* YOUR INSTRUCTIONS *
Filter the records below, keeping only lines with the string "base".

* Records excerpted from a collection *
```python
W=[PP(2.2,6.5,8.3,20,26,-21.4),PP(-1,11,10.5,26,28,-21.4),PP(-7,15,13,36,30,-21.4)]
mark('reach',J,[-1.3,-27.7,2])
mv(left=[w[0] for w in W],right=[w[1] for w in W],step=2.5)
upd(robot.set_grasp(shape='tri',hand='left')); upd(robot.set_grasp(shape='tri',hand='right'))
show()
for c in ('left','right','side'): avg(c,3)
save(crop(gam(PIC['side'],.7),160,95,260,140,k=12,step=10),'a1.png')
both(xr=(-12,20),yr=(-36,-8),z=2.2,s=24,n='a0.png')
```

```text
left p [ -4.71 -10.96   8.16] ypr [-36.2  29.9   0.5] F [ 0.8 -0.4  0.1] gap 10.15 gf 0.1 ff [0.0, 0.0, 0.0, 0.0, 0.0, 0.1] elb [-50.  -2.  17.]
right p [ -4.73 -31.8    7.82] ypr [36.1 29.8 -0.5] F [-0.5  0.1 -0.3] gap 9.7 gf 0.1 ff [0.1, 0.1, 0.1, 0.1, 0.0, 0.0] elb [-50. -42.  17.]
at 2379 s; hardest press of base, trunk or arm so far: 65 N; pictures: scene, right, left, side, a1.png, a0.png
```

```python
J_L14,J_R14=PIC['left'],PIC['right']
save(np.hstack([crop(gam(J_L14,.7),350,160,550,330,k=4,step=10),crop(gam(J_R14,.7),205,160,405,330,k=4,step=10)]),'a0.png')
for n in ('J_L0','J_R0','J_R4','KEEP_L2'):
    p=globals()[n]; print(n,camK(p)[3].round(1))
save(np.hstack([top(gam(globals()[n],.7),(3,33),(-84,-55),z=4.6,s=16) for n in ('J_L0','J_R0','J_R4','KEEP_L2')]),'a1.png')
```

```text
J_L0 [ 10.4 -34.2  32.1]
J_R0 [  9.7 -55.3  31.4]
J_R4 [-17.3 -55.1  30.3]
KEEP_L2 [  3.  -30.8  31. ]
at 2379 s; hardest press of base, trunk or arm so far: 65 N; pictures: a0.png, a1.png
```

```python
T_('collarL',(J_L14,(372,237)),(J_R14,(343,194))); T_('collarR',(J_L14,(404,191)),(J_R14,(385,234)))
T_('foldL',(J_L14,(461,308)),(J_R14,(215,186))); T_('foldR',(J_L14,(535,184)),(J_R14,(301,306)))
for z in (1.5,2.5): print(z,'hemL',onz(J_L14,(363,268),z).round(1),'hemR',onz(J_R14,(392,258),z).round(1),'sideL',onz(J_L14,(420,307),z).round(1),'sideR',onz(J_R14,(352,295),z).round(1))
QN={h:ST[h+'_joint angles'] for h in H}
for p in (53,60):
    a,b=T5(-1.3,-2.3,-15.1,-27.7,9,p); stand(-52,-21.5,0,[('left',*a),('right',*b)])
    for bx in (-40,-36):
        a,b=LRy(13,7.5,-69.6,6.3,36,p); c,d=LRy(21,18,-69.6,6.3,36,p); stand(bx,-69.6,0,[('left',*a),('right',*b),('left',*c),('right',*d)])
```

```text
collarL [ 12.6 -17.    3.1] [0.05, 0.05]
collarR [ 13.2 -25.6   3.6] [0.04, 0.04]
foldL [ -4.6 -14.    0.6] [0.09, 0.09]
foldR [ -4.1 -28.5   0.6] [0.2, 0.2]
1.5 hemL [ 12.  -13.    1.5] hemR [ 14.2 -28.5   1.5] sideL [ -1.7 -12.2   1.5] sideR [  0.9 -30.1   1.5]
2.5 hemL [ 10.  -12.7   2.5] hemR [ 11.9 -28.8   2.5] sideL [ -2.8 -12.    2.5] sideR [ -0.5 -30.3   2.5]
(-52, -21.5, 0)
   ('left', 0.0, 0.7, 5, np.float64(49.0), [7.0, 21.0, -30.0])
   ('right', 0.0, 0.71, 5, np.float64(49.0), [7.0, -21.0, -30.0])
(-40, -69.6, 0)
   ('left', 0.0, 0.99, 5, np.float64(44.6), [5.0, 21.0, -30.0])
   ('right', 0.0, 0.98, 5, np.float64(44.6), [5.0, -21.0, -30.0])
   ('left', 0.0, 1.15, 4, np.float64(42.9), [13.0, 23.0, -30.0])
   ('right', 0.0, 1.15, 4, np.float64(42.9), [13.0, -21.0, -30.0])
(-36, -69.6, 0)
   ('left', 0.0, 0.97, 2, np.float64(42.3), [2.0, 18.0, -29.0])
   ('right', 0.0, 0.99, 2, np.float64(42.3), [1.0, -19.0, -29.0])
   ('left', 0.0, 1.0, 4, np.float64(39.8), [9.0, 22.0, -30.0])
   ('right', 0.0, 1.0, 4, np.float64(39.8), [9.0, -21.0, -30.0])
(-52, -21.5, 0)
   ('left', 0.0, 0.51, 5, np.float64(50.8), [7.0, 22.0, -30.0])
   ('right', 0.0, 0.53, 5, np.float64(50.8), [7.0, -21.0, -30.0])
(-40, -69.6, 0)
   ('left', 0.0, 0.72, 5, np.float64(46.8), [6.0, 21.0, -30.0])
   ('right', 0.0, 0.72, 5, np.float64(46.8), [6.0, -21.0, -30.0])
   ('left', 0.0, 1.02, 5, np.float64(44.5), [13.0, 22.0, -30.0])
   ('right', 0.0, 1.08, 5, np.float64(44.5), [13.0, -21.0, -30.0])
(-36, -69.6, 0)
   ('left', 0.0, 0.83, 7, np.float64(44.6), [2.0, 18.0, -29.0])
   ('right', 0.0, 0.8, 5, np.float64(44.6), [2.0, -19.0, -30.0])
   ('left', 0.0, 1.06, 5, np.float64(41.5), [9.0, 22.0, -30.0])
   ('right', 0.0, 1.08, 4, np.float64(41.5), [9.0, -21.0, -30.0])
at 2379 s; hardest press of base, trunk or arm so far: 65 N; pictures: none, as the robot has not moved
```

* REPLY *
at 2379 s; hardest press of base, trunk or arm so far: 65 N; pictures: scene, right, left, side, a1.png, a0.png
at 2379 s; hardest press of base, trunk or arm so far: 65 N; pictures: a0.png, a1.png
at 2379 s; hardest press of base, trunk or arm so far: 65 N; pictures: none, as the robot has not moved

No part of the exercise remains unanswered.